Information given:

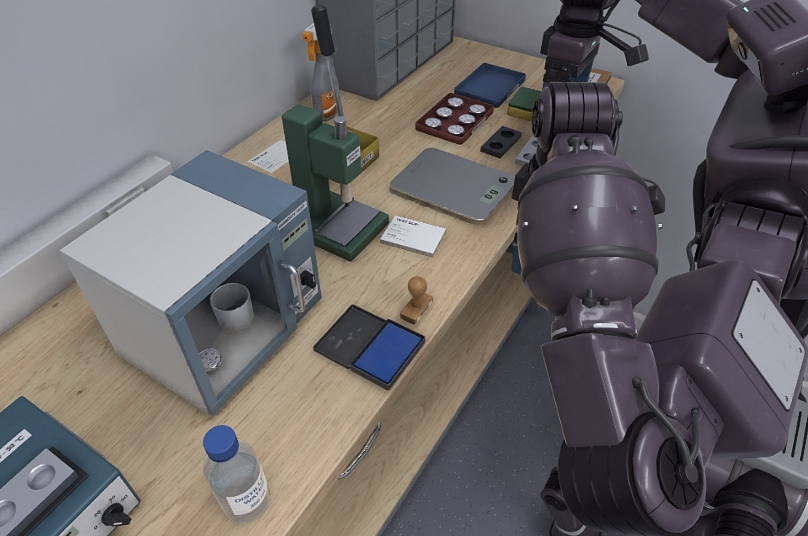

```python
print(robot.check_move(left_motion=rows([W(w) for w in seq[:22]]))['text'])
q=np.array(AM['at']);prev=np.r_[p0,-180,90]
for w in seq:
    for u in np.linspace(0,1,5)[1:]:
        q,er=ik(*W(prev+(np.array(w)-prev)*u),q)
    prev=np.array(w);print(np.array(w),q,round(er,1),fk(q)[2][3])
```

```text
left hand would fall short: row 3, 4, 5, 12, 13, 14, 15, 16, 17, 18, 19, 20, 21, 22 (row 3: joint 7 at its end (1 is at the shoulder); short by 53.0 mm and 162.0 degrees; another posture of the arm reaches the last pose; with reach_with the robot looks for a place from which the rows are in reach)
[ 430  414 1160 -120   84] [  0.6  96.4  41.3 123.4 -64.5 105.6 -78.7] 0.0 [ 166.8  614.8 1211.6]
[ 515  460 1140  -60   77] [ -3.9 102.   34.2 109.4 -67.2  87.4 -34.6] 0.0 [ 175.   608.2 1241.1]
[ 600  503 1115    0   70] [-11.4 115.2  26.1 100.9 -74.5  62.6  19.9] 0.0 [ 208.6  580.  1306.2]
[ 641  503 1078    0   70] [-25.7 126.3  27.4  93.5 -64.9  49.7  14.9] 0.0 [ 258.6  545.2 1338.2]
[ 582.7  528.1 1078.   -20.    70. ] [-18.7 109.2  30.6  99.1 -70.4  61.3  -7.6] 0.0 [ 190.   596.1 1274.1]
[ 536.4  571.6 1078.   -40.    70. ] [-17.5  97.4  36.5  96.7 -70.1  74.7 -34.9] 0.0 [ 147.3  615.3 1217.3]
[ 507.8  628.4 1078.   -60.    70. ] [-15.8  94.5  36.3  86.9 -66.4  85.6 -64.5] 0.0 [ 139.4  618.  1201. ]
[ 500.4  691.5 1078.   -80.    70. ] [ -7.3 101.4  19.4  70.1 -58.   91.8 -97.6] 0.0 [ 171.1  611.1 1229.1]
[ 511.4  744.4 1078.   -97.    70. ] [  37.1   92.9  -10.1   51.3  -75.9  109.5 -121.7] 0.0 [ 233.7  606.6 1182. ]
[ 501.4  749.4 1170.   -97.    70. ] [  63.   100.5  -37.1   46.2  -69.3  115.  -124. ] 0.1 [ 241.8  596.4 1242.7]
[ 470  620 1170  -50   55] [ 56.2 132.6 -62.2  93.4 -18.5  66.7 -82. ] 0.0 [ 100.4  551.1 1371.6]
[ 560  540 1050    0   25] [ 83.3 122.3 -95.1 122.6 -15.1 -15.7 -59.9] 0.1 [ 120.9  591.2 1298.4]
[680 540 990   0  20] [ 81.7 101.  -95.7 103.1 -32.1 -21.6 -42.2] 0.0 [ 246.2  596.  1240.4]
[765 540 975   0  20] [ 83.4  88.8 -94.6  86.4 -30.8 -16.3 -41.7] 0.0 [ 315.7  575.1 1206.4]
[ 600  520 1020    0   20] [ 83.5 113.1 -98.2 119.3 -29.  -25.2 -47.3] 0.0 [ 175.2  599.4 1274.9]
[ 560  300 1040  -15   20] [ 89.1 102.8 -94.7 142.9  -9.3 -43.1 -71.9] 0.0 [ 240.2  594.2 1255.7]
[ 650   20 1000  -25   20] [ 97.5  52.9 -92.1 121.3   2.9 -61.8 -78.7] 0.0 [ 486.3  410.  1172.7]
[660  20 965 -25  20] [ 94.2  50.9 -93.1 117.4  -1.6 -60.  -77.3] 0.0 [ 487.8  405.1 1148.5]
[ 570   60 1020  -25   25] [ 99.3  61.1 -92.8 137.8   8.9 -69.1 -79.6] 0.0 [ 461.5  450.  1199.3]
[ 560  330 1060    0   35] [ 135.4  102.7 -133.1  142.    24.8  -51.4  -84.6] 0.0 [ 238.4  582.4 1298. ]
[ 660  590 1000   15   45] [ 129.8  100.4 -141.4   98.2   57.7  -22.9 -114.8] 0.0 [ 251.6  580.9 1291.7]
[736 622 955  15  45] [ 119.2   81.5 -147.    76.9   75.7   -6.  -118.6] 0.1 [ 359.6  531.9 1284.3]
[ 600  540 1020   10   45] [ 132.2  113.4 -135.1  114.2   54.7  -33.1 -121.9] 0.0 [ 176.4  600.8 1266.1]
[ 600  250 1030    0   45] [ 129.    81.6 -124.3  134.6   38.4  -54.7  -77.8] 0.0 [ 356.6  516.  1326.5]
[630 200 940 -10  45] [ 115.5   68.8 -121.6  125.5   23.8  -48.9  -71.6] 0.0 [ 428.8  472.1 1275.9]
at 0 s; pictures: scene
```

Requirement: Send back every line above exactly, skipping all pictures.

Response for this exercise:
```python
print(robot.check_move(left_motion=rows([W(w) for w in seq[:22]]))['text'])
q=np.array(AM['at']);prev=np.r_[p0,-180,90]
for w in seq:
    for u in np.linspace(0,1,5)[1:]:
        q,er=ik(*W(prev+(np.array(w)-prev)*u),q)
    prev=np.array(w);print(np.array(w),q,round(er,1),fk(q)[2][3])
```

```text
left hand would fall short: row 3, 4, 5, 12, 13, 14, 15, 16, 17, 18, 19, 20, 21, 22 (row 3: joint 7 at its end (1 is at the shoulder); short by 53.0 mm and 162.0 degrees; another posture of the arm reaches the last pose; with reach_with the robot looks for a place from which the rows are in reach)
[ 430  414 1160 -120   84] [  0.6  96.4  41.3 123.4 -64.5 105.6 -78.7] 0.0 [ 166.8  614.8 1211.6]
[ 515  460 1140  -60   77] [ -3.9 102.   34.2 109.4 -67.2  87.4 -34.6] 0.0 [ 175.   608.2 1241.1]
[ 600  503 1115    0   70] [-11.4 115.2  26.1 100.9 -74.5  62.6  19.9] 0.0 [ 208.6  580.  1306.2]
[ 641  503 1078    0   70] [-25.7 126.3  27.4  93.5 -64.9  49.7  14.9] 0.0 [ 258.6  545.2 1338.2]
[ 582.7  528.1 1078.   -20.    70. ] [-18.7 109.2  30.6  99.1 -70.4  61.3  -7.6] 0.0 [ 190.   596.1 1274.1]
[ 536.4  571.6 1078.   -40.    70. ] [-17.5  97.4  36.5  96.7 -70.1  74.7 -34.9] 0.0 [ 147.3  615.3 1217.3]
[ 507.8  628.4 1078.   -60.    70. ] [-15.8  94.5  36.3  86.9 -66.4  85.6 -64.5] 0.0 [ 139.4  618.  1201. ]
[ 500.4  691.5 1078.   -80.    70. ] [ -7.3 101.4  19.4  70.1 -58.   91.8 -97.6] 0.0 [ 171.1  611.1 1229.1]
[ 511.4  744.4 1078.   -97.    70. ] [  37.1   92.9  -10.1   51.3  -75.9  109.5 -121.7] 0.0 [ 233.7  606.6 1182. ]
[ 501.4  749.4 1170.   -97.    70. ] [  63.   100.5  -37.1   46.2  -69.3  115.  -124. ] 0.1 [ 241.8  596.4 1242.7]
[ 470  620 1170  -50   55] [ 56.2 132.6 -62.2  93.4 -18.5  66.7 -82. ] 0.0 [ 100.4  551.1 1371.6]
[ 560  540 1050    0   25] [ 83.3 122.3 -95.1 122.6 -15.1 -15.7 -59.9] 0.1 [ 120.9  591.2 1298.4]
[680 540 990   0  20] [ 81.7 101.  -95.7 103.1 -32.1 -21.6 -42.2] 0.0 [ 246.2  596.  1240.4]
[765 540 975   0  20] [ 83.4  88.8 -94.6  86.4 -30.8 -16.3 -41.7] 0.0 [ 315.7  575.1 1206.4]
[ 600  520 1020    0   20] [ 83.5 113.1 -98.2 119.3 -29.  -25.2 -47.3] 0.0 [ 175.2  599.4 1274.9]
[ 560  300 1040  -15   20] [ 89.1 102.8 -94.7 142.9  -9.3 -43.1 -71.9] 0.0 [ 240.2  594.2 1255.7]
[ 650   20 1000  -25   20] [ 97.5  52.9 -92.1 121.3   2.9 -61.8 -78.7] 0.0 [ 486.3  410.  1172.7]
[660  20 965 -25  20] [ 94.2  50.9 -93.1 117.4  -1.6 -60.  -77.3] 0.0 [ 487.8  405.1 1148.5]
[ 570   60 1020  -25   25] [ 99.3  61.1 -92.8 137.8   8.9 -69.1 -79.6] 0.0 [ 461.5  450.  1199.3]
[ 560  330 1060    0   35] [ 135.4  102.7 -133.1  142.    24.8  -51.4  -84.6] 0.0 [ 238.4  582.4 1298. ]
[ 660  590 1000   15   45] [ 129.8  100.4 -141.4   98.2   57.7  -22.9 -114.8] 0.0 [ 251.6  580.9 1291.7]
[736 622 955  15  45] [ 119.2   81.5 -147.    76.9   75.7   -6.  -118.6] 0.1 [ 359.6  531.9 1284.3]
[ 600  540 1020   10   45] [ 132.2  113.4 -135.1  114.2   54.7  -33.1 -121.9] 0.0 [ 176.4  600.8 1266.1]
[ 600  250 1030    0   45] [ 129.    81.6 -124.3  134.6   38.4  -54.7  -77.8] 0.0 [ 356.6  516.  1326.5]
[630 200 940 -10  45] [ 115.5   68.8 -121.6  125.5   23.8  -48.9  -71.6] 0.0 [ 428.8  472.1 1275.9]
at 0 s; pictures: scene
```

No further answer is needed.